Apr 10, 2024 10:10 PM IST

Family first has been the motto of all parties, including the BJP, as lists of candidates for the southern state are out

At a time when there is supposed to be a national debate on “parivarvaad”, Karnataka’s political parties have been unanimous in putting family first. It is not just the usual suspects of the Janata Dal (Secular) or the Congress that have followed this path, but also the Bharatiya Janata Party (BJP). Karnataka’s politicians have already used the run-up to the 2024 general elections to prove that the family remains the dominant force of Indian politics and cannot be brushed aside even by a ruling party that has led the rhetoric against family rule.

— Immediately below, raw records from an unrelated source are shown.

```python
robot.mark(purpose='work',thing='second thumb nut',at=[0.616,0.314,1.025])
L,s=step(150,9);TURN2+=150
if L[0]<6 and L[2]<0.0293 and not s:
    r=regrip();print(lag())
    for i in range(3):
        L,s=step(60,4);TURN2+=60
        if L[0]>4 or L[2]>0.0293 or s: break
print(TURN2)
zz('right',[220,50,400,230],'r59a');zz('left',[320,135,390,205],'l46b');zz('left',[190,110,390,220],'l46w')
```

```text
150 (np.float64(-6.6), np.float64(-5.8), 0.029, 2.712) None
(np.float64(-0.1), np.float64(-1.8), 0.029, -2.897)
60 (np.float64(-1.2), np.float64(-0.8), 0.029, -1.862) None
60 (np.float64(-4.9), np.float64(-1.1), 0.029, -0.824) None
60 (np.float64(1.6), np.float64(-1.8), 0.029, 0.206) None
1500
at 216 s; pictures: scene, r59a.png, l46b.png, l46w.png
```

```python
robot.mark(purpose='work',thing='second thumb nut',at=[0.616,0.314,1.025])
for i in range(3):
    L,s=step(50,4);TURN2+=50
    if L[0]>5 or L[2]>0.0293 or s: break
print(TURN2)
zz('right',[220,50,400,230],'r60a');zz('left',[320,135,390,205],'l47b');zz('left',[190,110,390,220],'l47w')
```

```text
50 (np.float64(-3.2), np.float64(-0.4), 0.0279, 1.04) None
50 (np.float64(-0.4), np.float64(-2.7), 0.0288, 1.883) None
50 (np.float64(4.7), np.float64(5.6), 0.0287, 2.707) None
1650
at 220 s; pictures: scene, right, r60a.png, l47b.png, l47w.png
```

Bengaluru, Mar 29 (ANI): Karnataka Bharatiya Janata Party (BJP) President Vijayendra Yediyurappa along with Janata Dal (Secular) chief HD Deve Gowda, former state CMs B. S. Yediyurappa, HD Kumaraswamy, BS Bommai, BJP Karnataka incharge Radha Mohan Das hold hands at the Coordination Committee Meeting organised by BJP and JD(S) leaders ahead of the 2024 Lok Sabha elections, in Bengaluru on Friday. (ANI Photo)(hd kumaraswamy-X) PREMIUM
Bengaluru, Mar 29 (ANI): Karnataka Bharatiya Janata Party (BJP) President Vijayendra Yediyurappa along with Janata Dal (Secular) chief HD Deve Gowda, former state CMs B. S. Yediyurappa, HD Kumaraswamy, BS Bommai, BJP Karnataka incharge Radha Mohan Das hold hands at the Coordination Committee Meeting organised by BJP and JD(S) leaders ahead of the 2024 Lok Sabha elections, in Bengaluru on Friday. (ANI Photo)(hd kumaraswamy-X)

The immediate compulsions to return to the family differ across political parties. The BJP had used the 2023 assembly elections to project its cadre and supporters of hardline Hindutva. The massive loss in that election has resulted in the pendulum swinging to the other extreme. The party chose to make BS Yediyurappa’s son the state party chief, thereby endorsing not just the former chief minister (CM) but his family as well. This has led one of the senior BJP leaders in the state, KS Eshwarappa, to announce he will stand against Yediyurappa’s other son who is contesting the Lok Sabha elections. He is projecting his fight as one against the dominance of a single-family in the BJP, though his actions have been prompted by the failure of his son to get a BJP ticket.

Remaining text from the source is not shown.